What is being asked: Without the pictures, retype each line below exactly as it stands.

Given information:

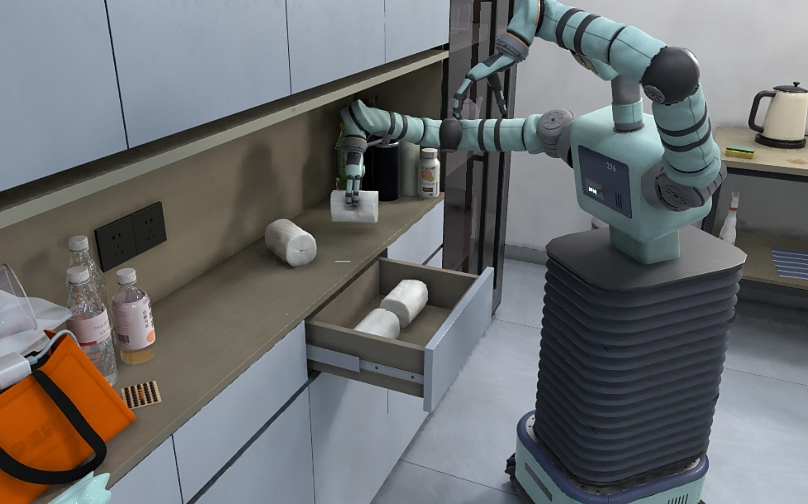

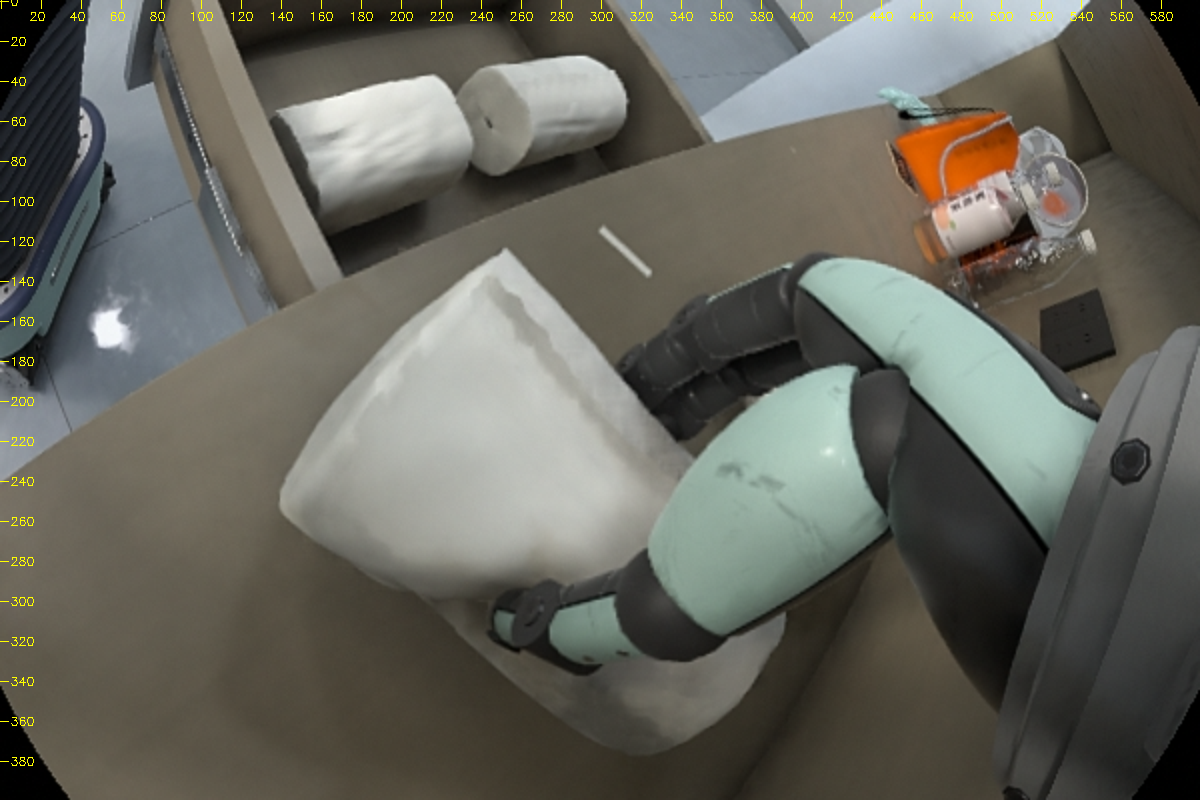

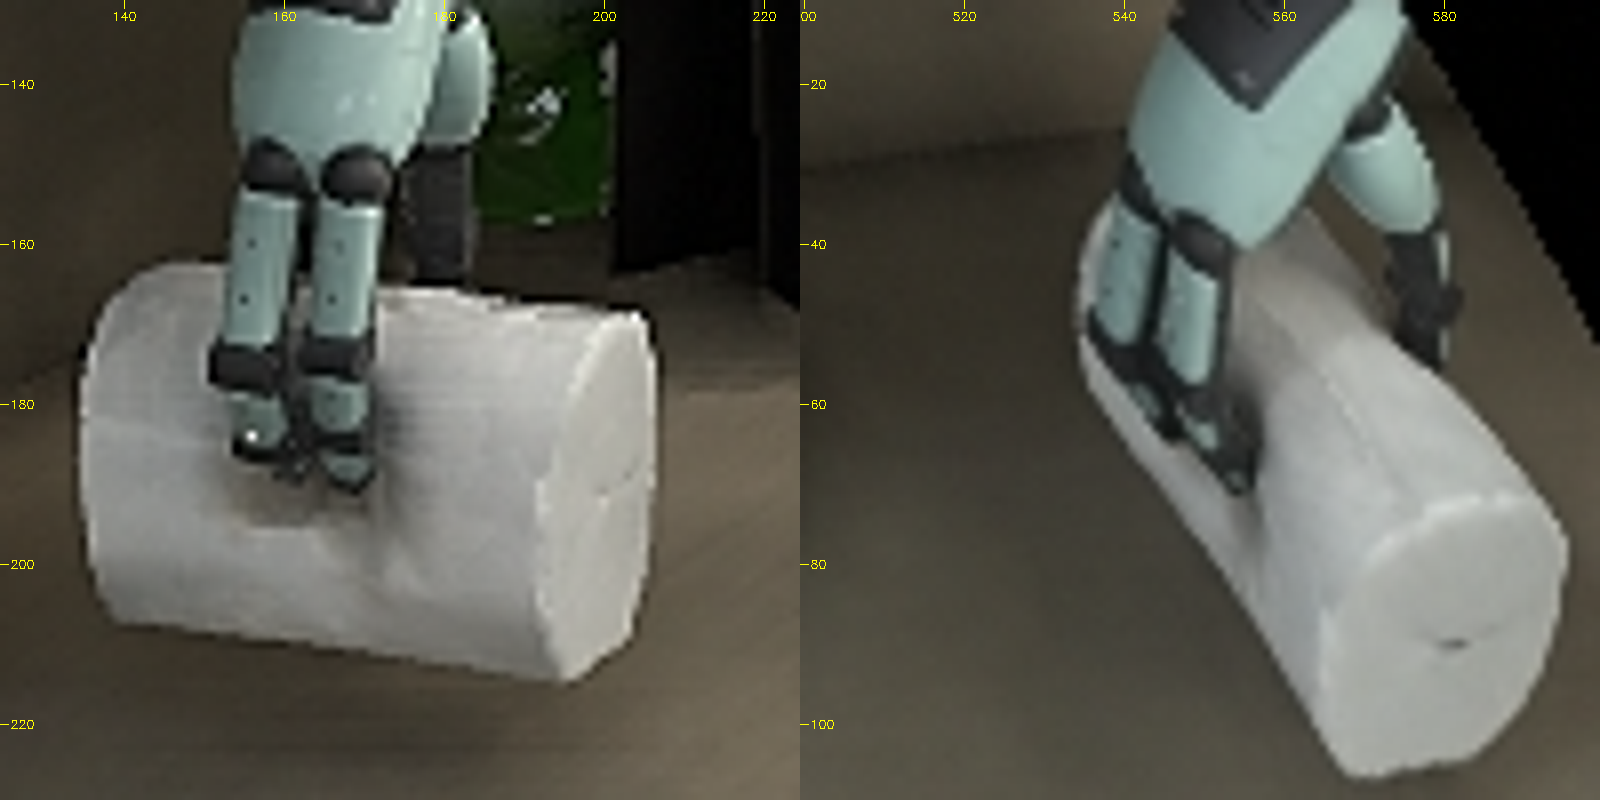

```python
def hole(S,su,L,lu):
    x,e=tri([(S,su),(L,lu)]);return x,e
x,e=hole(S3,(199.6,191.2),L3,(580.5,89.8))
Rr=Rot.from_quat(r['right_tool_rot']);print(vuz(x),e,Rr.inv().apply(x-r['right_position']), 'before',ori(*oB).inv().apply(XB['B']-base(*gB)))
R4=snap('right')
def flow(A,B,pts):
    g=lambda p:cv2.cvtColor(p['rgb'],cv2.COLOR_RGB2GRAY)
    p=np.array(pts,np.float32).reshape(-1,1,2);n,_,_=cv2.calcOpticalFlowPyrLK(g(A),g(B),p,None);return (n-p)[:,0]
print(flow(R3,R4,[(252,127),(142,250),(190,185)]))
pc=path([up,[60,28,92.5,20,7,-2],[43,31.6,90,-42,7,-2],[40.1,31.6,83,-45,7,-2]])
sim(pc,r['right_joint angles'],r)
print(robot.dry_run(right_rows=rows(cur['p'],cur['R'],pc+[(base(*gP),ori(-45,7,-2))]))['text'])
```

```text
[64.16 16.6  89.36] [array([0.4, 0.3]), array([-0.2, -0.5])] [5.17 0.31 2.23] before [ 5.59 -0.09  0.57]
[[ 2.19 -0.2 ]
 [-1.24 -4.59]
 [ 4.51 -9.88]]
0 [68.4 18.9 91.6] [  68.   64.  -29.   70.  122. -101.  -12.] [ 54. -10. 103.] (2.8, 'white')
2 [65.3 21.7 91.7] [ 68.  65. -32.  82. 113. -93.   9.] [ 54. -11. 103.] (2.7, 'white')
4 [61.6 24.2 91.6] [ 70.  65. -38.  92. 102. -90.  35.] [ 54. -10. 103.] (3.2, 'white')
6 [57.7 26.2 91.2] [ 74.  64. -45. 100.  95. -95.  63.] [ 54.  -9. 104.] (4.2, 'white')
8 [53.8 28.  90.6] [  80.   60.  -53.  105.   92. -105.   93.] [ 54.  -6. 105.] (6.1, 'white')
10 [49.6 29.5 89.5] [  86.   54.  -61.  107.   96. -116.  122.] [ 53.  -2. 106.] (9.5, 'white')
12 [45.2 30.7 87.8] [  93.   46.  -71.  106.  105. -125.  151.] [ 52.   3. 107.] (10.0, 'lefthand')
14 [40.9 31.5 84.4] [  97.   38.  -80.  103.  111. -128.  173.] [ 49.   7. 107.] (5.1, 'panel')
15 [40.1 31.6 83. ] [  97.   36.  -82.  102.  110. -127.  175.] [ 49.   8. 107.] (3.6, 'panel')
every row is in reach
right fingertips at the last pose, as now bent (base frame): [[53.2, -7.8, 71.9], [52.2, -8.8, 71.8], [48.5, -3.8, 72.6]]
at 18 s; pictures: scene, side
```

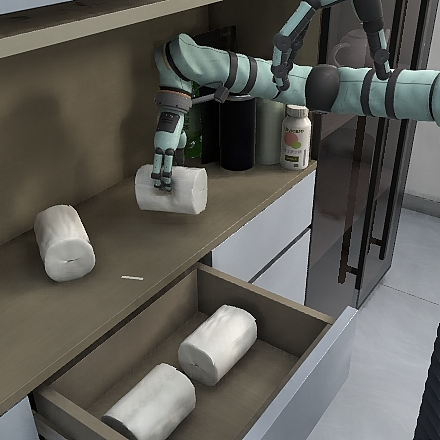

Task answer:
```python
def hole(S,su,L,lu):
    x,e=tri([(S,su),(L,lu)]);return x,e
x,e=hole(S3,(199.6,191.2),L3,(580.5,89.8))
Rr=Rot.from_quat(r['right_tool_rot']);print(vuz(x),e,Rr.inv().apply(x-r['right_position']), 'before',ori(*oB).inv().apply(XB['B']-base(*gB)))
R4=snap('right')
def flow(A,B,pts):
    g=lambda p:cv2.cvtColor(p['rgb'],cv2.COLOR_RGB2GRAY)
    p=np.array(pts,np.float32).reshape(-1,1,2);n,_,_=cv2.calcOpticalFlowPyrLK(g(A),g(B),p,None);return (n-p)[:,0]
print(flow(R3,R4,[(252,127),(142,250),(190,185)]))
pc=path([up,[60,28,92.5,20,7,-2],[43,31.6,90,-42,7,-2],[40.1,31.6,83,-45,7,-2]])
sim(pc,r['right_joint angles'],r)
print(robot.dry_run(right_rows=rows(cur['p'],cur['R'],pc+[(base(*gP),ori(-45,7,-2))]))['text'])
```

```text
[64.16 16.6  89.36] [array([0.4, 0.3]), array([-0.2, -0.5])] [5.17 0.31 2.23] before [ 5.59 -0.09  0.57]
[[ 2.19 -0.2 ]
 [-1.24 -4.59]
 [ 4.51 -9.88]]
0 [68.4 18.9 91.6] [  68.   64.  -29.   70.  122. -101.  -12.] [ 54. -10. 103.] (2.8, 'white')
2 [65.3 21.7 91.7] [ 68.  65. -32.  82. 113. -93.   9.] [ 54. -11. 103.] (2.7, 'white')
4 [61.6 24.2 91.6] [ 70.  65. -38.  92. 102. -90.  35.] [ 54. -10. 103.] (3.2, 'white')
6 [57.7 26.2 91.2] [ 74.  64. -45. 100.  95. -95.  63.] [ 54.  -9. 104.] (4.2, 'white')
8 [53.8 28.  90.6] [  80.   60.  -53.  105.   92. -105.   93.] [ 54.  -6. 105.] (6.1, 'white')
10 [49.6 29.5 89.5] [  86.   54.  -61.  107.   96. -116.  122.] [ 53.  -2. 106.] (9.5, 'white')
12 [45.2 30.7 87.8] [  93.   46.  -71.  106.  105. -125.  151.] [ 52.   3. 107.] (10.0, 'lefthand')
14 [40.9 31.5 84.4] [  97.   38.  -80.  103.  111. -128.  173.] [ 49.   7. 107.] (5.1, 'panel')
15 [40.1 31.6 83. ] [  97.   36.  -82.  102.  110. -127.  175.] [ 49.   8. 107.] (3.6, 'panel')
every row is in reach
right fingertips at the last pose, as now bent (base frame): [[53.2, -7.8, 71.9], [52.2, -8.8, 71.8], [48.5, -3.8, 72.6]]
at 18 s; pictures: scene, side
```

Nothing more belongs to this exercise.